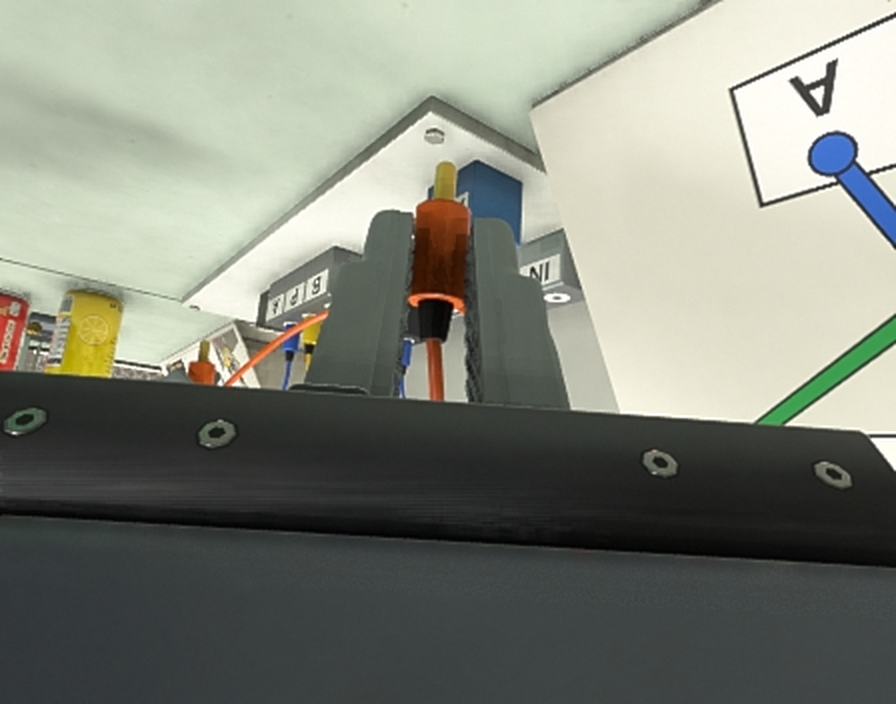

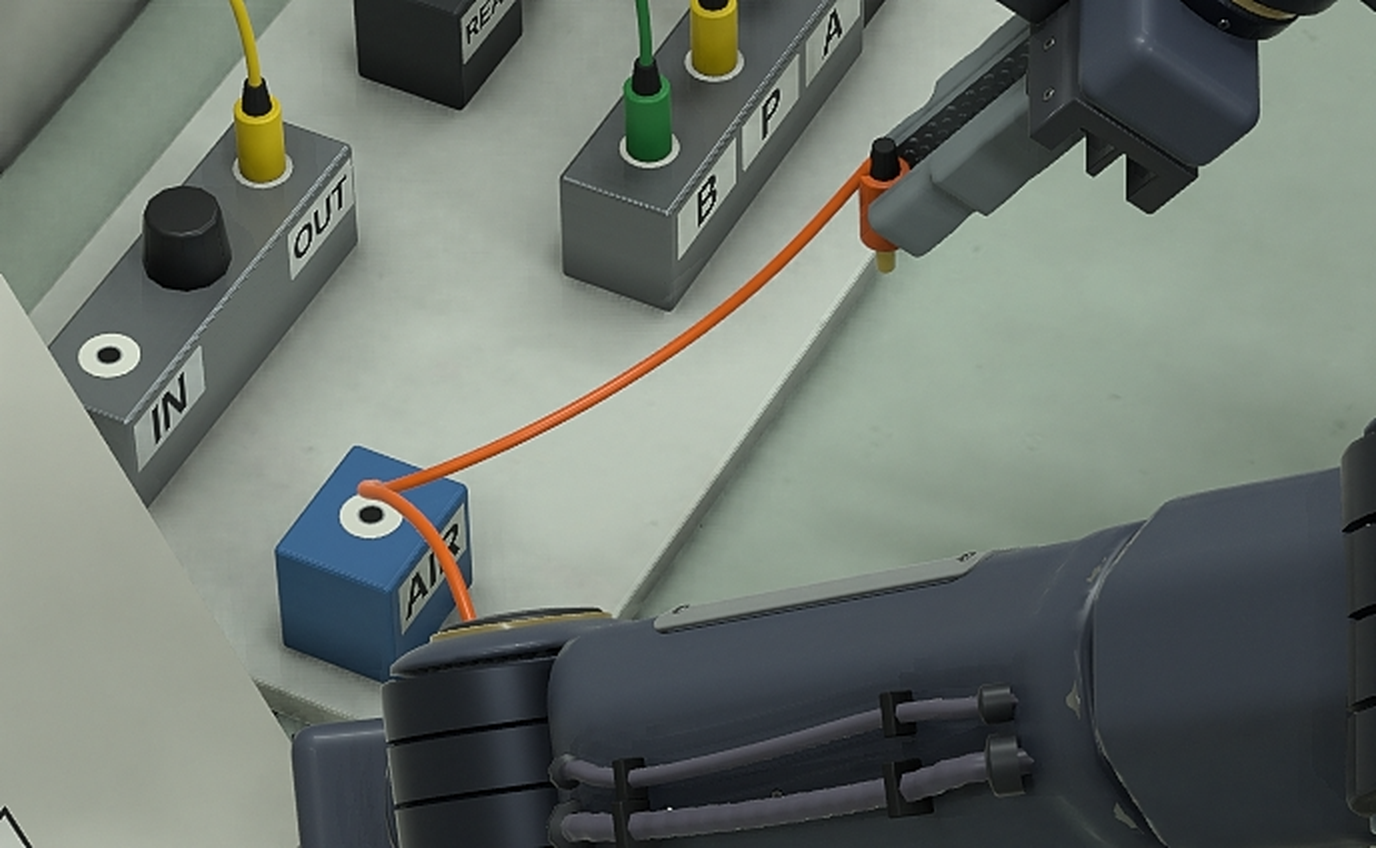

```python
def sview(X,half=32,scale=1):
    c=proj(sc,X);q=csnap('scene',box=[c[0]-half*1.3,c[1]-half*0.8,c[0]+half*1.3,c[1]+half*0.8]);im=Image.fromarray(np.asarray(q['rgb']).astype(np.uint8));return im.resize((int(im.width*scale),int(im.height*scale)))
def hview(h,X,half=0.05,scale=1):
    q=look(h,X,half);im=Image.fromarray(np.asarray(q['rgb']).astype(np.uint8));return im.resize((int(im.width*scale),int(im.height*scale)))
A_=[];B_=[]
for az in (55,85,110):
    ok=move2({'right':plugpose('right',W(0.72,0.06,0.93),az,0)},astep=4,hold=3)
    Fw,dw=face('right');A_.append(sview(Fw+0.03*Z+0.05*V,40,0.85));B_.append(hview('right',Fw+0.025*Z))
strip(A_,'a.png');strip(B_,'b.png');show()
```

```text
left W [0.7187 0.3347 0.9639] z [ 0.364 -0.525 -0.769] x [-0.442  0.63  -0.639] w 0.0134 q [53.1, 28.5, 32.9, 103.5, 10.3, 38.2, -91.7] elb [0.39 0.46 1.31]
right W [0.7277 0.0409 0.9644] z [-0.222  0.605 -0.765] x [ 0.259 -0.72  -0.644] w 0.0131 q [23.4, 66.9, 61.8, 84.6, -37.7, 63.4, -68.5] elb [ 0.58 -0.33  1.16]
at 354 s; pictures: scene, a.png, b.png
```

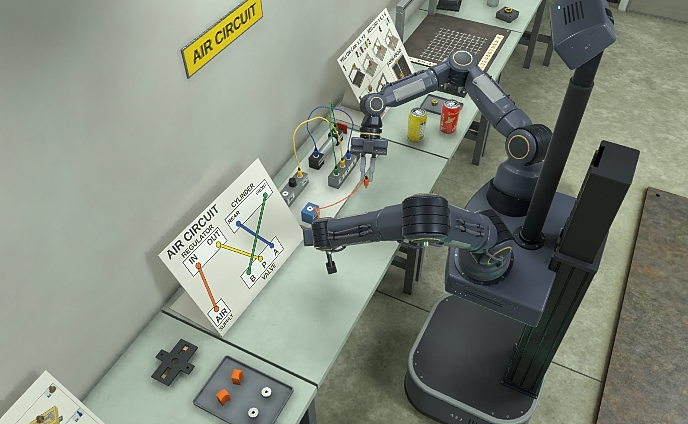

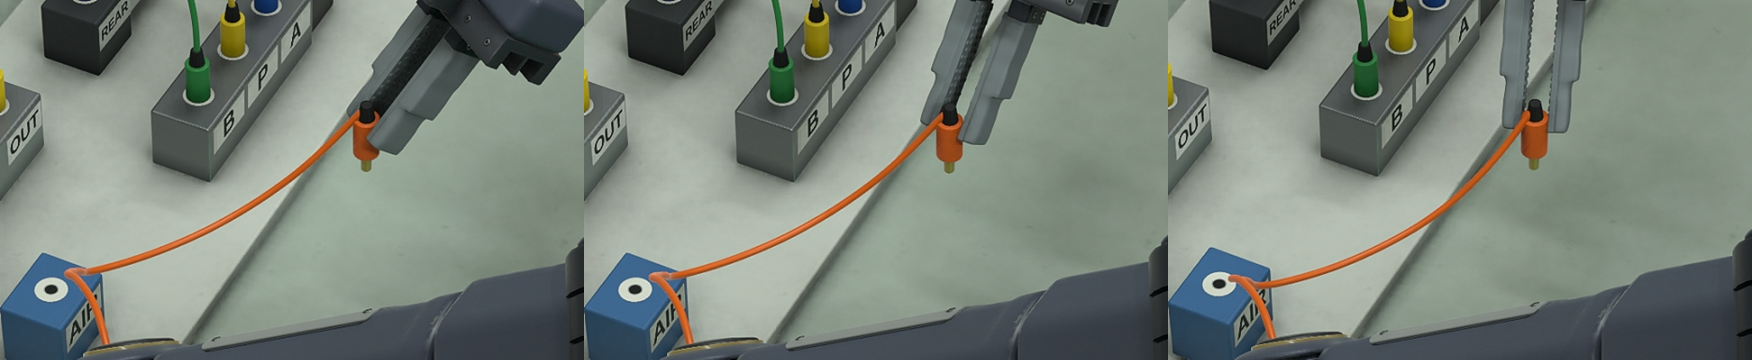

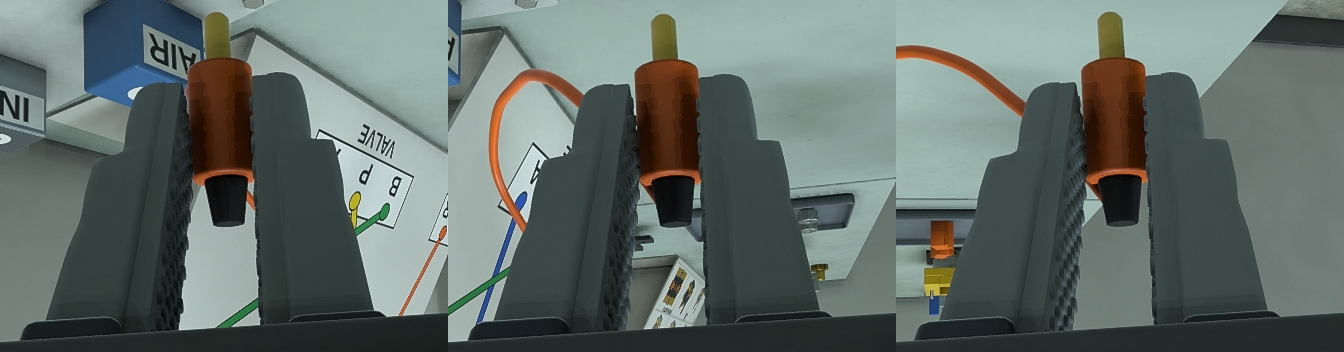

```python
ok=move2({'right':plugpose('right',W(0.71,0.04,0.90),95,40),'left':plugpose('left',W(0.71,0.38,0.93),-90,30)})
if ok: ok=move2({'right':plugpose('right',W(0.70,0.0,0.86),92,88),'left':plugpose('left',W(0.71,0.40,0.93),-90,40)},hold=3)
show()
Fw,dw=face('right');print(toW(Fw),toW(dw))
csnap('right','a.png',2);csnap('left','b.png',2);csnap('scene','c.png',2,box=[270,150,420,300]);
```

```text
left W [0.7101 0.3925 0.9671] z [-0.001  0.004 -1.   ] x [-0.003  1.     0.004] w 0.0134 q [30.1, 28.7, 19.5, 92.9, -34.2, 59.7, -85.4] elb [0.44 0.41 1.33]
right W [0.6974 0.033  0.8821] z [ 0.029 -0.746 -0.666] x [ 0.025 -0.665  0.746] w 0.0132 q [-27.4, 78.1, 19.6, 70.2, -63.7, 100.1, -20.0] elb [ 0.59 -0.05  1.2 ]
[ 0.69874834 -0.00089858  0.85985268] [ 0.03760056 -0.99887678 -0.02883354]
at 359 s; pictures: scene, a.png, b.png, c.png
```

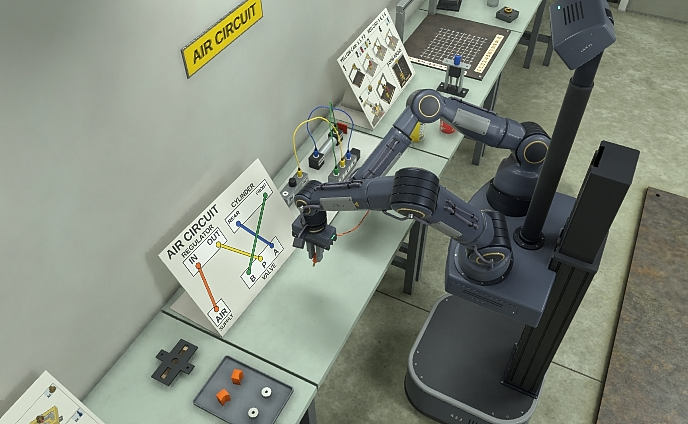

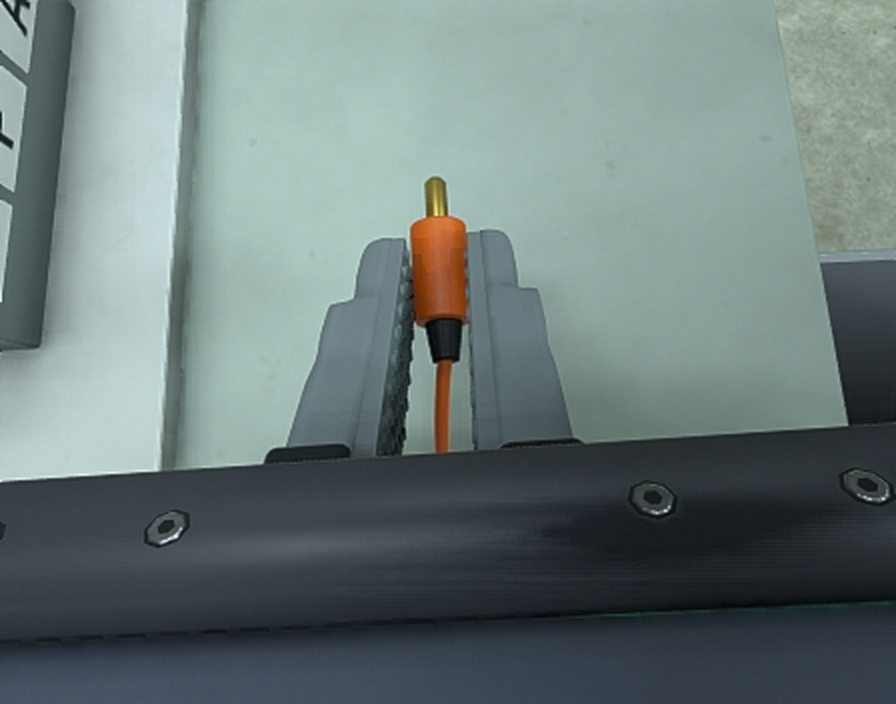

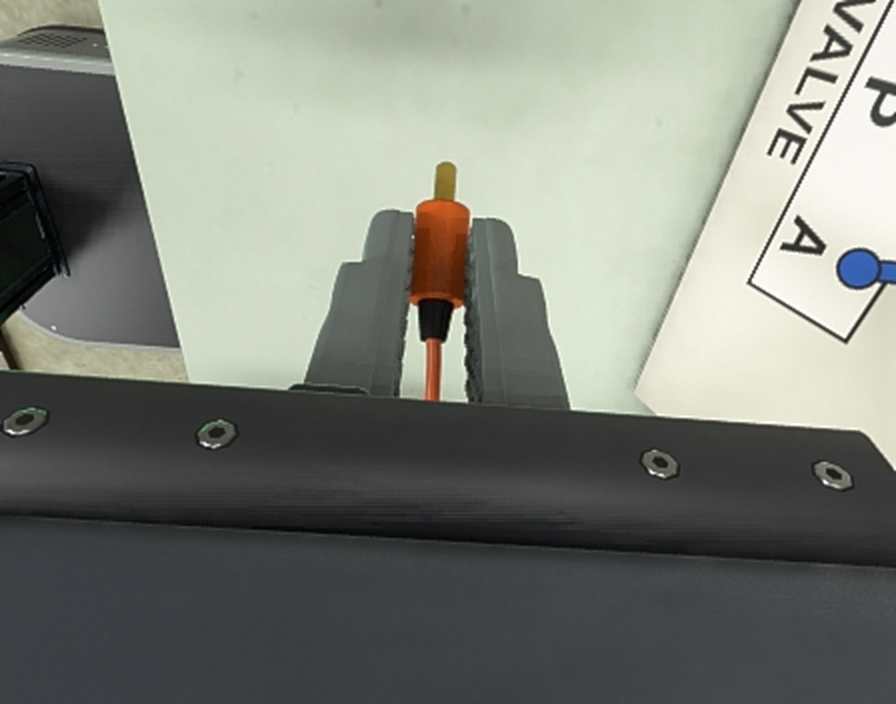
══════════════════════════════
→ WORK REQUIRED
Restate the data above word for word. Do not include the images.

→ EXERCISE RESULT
```python
def sview(X,half=32,scale=1):
    c=proj(sc,X);q=csnap('scene',box=[c[0]-half*1.3,c[1]-half*0.8,c[0]+half*1.3,c[1]+half*0.8]);im=Image.fromarray(np.asarray(q['rgb']).astype(np.uint8));return im.resize((int(im.width*scale),int(im.height*scale)))
def hview(h,X,half=0.05,scale=1):
    q=look(h,X,half);im=Image.fromarray(np.asarray(q['rgb']).astype(np.uint8));return im.resize((int(im.width*scale),int(im.height*scale)))
A_=[];B_=[]
for az in (55,85,110):
    ok=move2({'right':plugpose('right',W(0.72,0.06,0.93),az,0)},astep=4,hold=3)
    Fw,dw=face('right');A_.append(sview(Fw+0.03*Z+0.05*V,40,0.85));B_.append(hview('right',Fw+0.025*Z))
strip(A_,'a.png');strip(B_,'b.png');show()
```

```text
left W [0.7187 0.3347 0.9639] z [ 0.364 -0.525 -0.769] x [-0.442  0.63  -0.639] w 0.0134 q [53.1, 28.5, 32.9, 103.5, 10.3, 38.2, -91.7] elb [0.39 0.46 1.31]
right W [0.7277 0.0409 0.9644] z [-0.222  0.605 -0.765] x [ 0.259 -0.72  -0.644] w 0.0131 q [23.4, 66.9, 61.8, 84.6, -37.7, 63.4, -68.5] elb [ 0.58 -0.33  1.16]
at 354 s; pictures: scene, a.png, b.png
```




```python
ok=move2({'right':plugpose('right',W(0.71,0.04,0.90),95,40),'left':plugpose('left',W(0.71,0.38,0.93),-90,30)})
if ok: ok=move2({'right':plugpose('right',W(0.70,0.0,0.86),92,88),'left':plugpose('left',W(0.71,0.40,0.93),-90,40)},hold=3)
show()
Fw,dw=face('right');print(toW(Fw),toW(dw))
csnap('right','a.png',2);csnap('left','b.png',2);csnap('scene','c.png',2,box=[270,150,420,300]);
```

```text
left W [0.7101 0.3925 0.9671] z [-0.001  0.004 -1.   ] x [-0.003  1.     0.004] w 0.0134 q [30.1, 28.7, 19.5, 92.9, -34.2, 59.7, -85.4] elb [0.44 0.41 1.33]
right W [0.6974 0.033  0.8821] z [ 0.029 -0.746 -0.666] x [ 0.025 -0.665  0.746] w 0.0132 q [-27.4, 78.1, 19.6, 70.2, -63.7, 100.1, -20.0] elb [ 0.59 -0.05  1.2 ]
[ 0.69874834 -0.00089858  0.85985268] [ 0.03760056 -0.99887678 -0.02883354]
at 359 s; pictures: scene, a.png, b.png, c.png
```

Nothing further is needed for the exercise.